The Gadd45 family of proteins (Gadd45a, Gadd45b, and Gadd45g) acts as stress sensors in response to various physiological and environmental stressors, including oncogenic stress [1] Upon sensing stress, Gadd45 can act to regulate numerous cell behaviors such as cell cycle, DNA replication/repair, and survival, and it does so via interaction with a collection of partner proteins, including PCNA, cdk1/cyclinB1, p21, MEKK4, MKK7, and p38 [1]. Notably, Gadd45a is capable of functioning as a tumor promoter or suppressor, depending on context. Indeed, Gadd45a behaves as a tumor suppressor in H-RAS driven models of breast cancer and as an oncogene in Myc-driven tumors [2]. Although members of the Gadd45 family are infrequently mutated in cancer, it should be noted that their reduced expression due to promoter methylation has been observed in several types of human cancers [3]. For example, Gadd45a expression is repressed by activated FLT3 [4] and Gadd45a promoter methylation has been shown to be predictive of poor outcomes in AML [5]. Together, these findings suggest that the expression level of Gadd45 proteins may have prognostic value in solid and well as hematologic malignancies.
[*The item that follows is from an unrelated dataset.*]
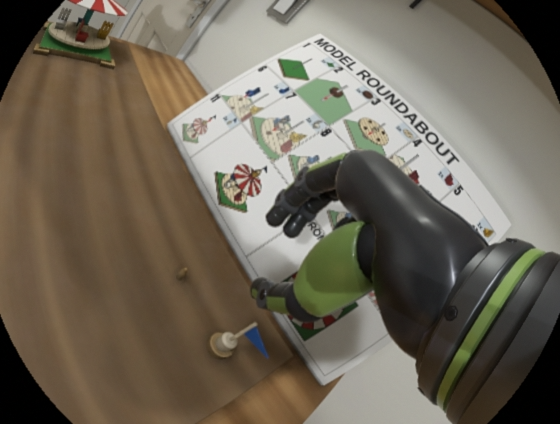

Chronic Myelogenous Leukemia (CML) has been causally-linked to the Philadelphia chromosome (Ph), which represents a balanced translocation involving chromosomes 9 and 22 that forms the BCR-ABL fusion oncoprotein, an active tyrosine kinase. CML is characterized by progression from an indolent ‘chronic phase’ (CML-CP), characterized by hyperproliferation of mature granulocytes, to the aggressive and fatal ‘blast crisis’ (CML-BC) phase, marked by the clonal expansion of differentiation-arrested immature blasts [reviewed in ref. 6]. Imatinib is a small molecule ABL kinase inhibitor that is highly effective in treating CML-CP patients [reviewed in ref. 6]; however, a substantial number of patients relapse due to development of resistance to imatinib therapy, which leads to CML-BC and death within weeks to months. Thus, identification of additional genetic aberrations that play a role in CML progression is of the utmost importance, as they may serve not only as prognostic markers, but also as novel therapeutic entry points.
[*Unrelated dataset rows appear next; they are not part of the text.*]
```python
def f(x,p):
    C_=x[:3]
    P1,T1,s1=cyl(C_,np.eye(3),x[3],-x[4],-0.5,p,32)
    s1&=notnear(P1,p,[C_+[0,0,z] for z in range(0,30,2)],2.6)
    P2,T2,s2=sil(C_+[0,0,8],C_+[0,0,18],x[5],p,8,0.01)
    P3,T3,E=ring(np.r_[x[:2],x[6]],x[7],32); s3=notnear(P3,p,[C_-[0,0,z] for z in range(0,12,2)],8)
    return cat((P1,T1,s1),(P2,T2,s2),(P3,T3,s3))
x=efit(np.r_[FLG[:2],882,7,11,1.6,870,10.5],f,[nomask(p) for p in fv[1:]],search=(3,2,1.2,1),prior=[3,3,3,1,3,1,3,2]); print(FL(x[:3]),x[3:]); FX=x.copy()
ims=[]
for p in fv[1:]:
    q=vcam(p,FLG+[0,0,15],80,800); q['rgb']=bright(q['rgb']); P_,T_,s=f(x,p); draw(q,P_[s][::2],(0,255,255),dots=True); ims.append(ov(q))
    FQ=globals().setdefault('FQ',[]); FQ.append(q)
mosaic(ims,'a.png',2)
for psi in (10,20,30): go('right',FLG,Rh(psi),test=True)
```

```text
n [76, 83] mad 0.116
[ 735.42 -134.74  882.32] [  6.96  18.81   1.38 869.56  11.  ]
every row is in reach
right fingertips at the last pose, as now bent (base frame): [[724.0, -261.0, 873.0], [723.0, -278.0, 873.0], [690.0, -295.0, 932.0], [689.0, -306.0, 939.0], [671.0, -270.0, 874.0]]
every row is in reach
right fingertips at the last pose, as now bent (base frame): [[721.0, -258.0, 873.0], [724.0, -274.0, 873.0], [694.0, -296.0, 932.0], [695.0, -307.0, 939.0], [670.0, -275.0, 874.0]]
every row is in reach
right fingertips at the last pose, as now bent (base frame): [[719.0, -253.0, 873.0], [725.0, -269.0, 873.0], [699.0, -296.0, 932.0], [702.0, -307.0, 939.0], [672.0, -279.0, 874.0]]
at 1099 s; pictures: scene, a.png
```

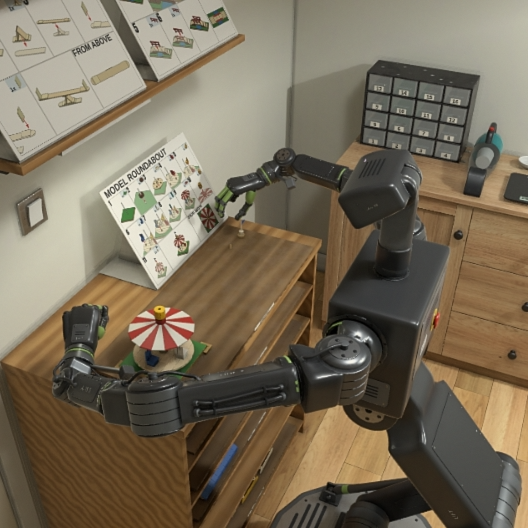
In this issue of Oncotarget, Sha et al. [7] report that loss of Gadd45b accelerates the development of BCR-ABL driven CML in mice and leads to decreased median survival. The Gadd45b-deficient CML progenitors exhibited increased proliferation and decreased apoptosis, and this was associated with hyper-activation of c-Jun NH2-terminal kinase and Stat5. The same group previously reported similar findings for loss of another family member, Gadd45a. Loss of Gadd45a also accelerated the development of BCR-ABL driven CML, and this was associated with enhanced PI3K-AKT-mTOR-4E-BP1 signaling, upregulation of p30C/EBPα expression, and hyper-activation of p38 and Stat5. Importantly, these findings are highly clinically relevant, since Gadd45a expression in human CML patients is high in the indolent, chronic phase of CML, but is markedly downregulated in the aggressive, accelerated phase of CML and blast crisis CML [8]. Collectively, these results provide novel evidence that Gadd45a functions as a suppressor of BCR/ABL driven leukemia and may serve as a unique prognostic marker of CML progression. Also, these findings provide novel evidence that Gadd45b, like Gadd45a, functions as a suppressor of BCR-ABL driven leukemia, albeit via a different mechanism.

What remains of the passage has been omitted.